By Mathew Katz | January 24, 2012 4:07pm

MIDTOWN — New York may have been named the country's rudest city by a Travel + Leisure reader poll, but many Manhattanites — and even tourists — politely declined the title.

"I really don't think they are," said Simon Siegel, a 25-year-old from Brooklyn who recruits people to see comedy shows in Times Square.

"New Yorkers are at heart good people, but when they're on their way to work, you don't want to get in their way."

K.I. Double, a hip-hop artist from The Bronx, encounters a fair amount of rude people handing out CDs in the busier areas of the city, but even he said the city doesn't deserve the title.

"You run into people who are not too kind, not too generous," he said. "But you also run into people who are generous. It fluctuates."

Even people from out of town disagreed with the Travel + Leisure poll, citing nothing but good experiences with New Yorkers in their travels around the city.

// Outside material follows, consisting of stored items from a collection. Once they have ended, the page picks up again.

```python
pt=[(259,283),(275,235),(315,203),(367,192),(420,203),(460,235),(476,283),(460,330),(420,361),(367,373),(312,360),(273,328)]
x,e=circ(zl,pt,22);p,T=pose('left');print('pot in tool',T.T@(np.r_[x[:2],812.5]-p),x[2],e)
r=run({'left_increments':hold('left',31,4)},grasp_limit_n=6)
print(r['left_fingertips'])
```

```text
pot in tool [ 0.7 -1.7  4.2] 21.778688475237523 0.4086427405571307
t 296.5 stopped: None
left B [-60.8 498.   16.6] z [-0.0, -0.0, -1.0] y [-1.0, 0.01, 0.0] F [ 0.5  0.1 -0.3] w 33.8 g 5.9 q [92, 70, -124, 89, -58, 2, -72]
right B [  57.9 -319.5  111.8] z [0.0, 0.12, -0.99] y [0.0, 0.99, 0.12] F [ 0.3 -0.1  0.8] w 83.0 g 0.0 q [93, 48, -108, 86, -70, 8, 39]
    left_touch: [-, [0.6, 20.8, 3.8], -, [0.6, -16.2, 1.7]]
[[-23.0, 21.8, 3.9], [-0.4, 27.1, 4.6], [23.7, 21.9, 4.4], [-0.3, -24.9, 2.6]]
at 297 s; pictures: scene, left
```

"I think there's rude people everywhere," said Stacy Tanguay, 35, who often visits the city from Connecticut.

"I think it's just 'cause there's a lot of people," chimed in her 13-year-old daughter, Taylor.

New Yorkers were a relief for Daniel Stevens, 22, who said people act more rudely in his native London. Still, he managed to find one section of the city worth griping about.

"The taxi drivers are rude — but that's it," he said.